The Perfect Guitar
I used to wonder why hard rock groups and performers were fond of referring to the guitar as an “axe.” Discussing this enigmatic topic with my friend Sal Raeli (who sometimes uses a dime for a pick and always seems to have one more guitar than I do), he suggested that the pop expression had to do with the predilection for wielding the guitar like an axe and smashing it on stage, a gesture given currency by Pete Townsend of The Who, among others. A Google search confirmed Sal’s hypothesis. These musicians like to conceive of themselves as born-again Vikings or Visigoths, plying their edged instruments and wreaking public havoc. They have come on the scene to take over the culture. They are a source of energy and “creative destruction” (to quote economist Joseph Schumpeter), redemptive heroes burning pianos, blowing up drum kits, and brandishing guitars with, ironically, self-splintering effect. Briefly, they are idiots.
I think of the guitar far more domestically. After all, it is shaped like a woman, and it is an exacting if beloved companion. It can be just as temperamental, is affected by changes in weather, and can produce sounds both dulcet and ear-splitting. I can’t say if I am promiscuous or merely eclectic, but I possess several guitars distributed in different dwellings -- a mistress in every port -- all of which I play with varying degrees of difficulty. The relationships I maintain with them are inevitably complicated: almost all are sternly imperious, and some close to impossible.

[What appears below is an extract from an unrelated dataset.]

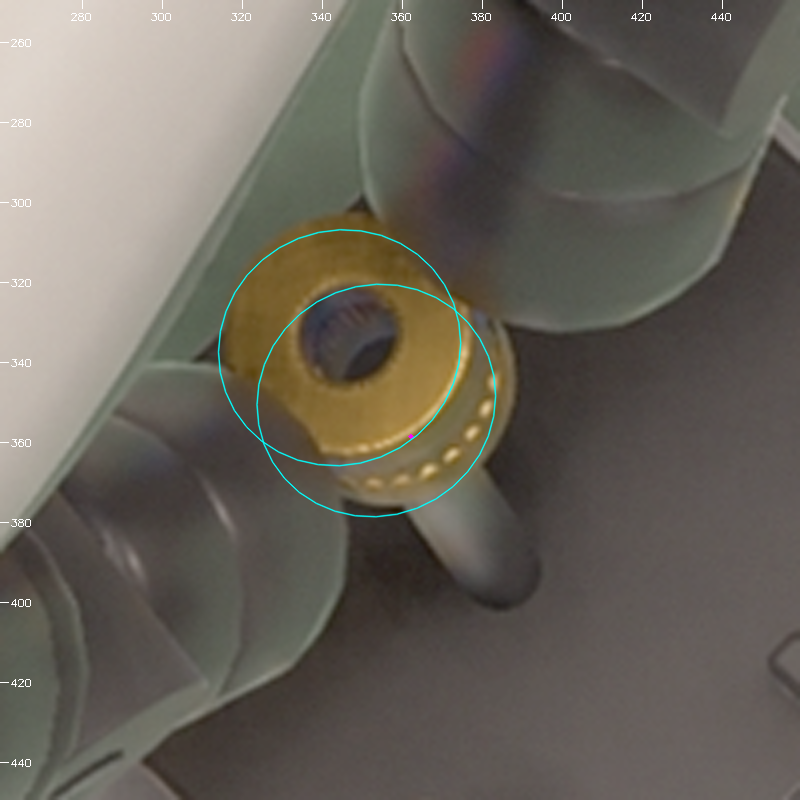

Thus I continue looking for the perfect guitar, by which I mean not a high-end Gibson or some unaffordable vintage specimen but one that is kind, hospitable and forgiving of my errors of execution. My three relatively inexpensive Fenders are viragos, buzzing like a nest of wasps unless my fingering is absolutely impeccable. My La Patrie is a real beaut, but don’t try to bar in the key of F unless your wrist and index finger have developed muscles of steel. When I venture on my Epiphone, my playing can sound like a poor man’s version of Jimmy Nolen’s “chicken scratch” technique, grating and chanky. Of my two (now discontinued) Ibanez lovelies, long the favorites of my seraglio, one has grown a little testy and unpredictable over time, but the other still treats me with approximate tenderness, taking my technical waywardness more or less in stride and generally accepting my peccadilloes with grace. When I cue her up, a song will sometimes sink deep in the pocket. Yet even she has her unresponsive moments, exacting her nuptial revenge when out of sorts. Perhaps, as Jimmy Buffett warbles in “Margaritaville,” “It’s my own damn fault.”
I recently came across a third Ibanez bashfully secluded on the rack at Steve’s Music Store in Ottawa, of different shape and glaze from her predecessors but with the same sweet action. Naturally, I could not resist her appeal. The quest for an ideal consummation, of course, is asymptotic, but the search continues.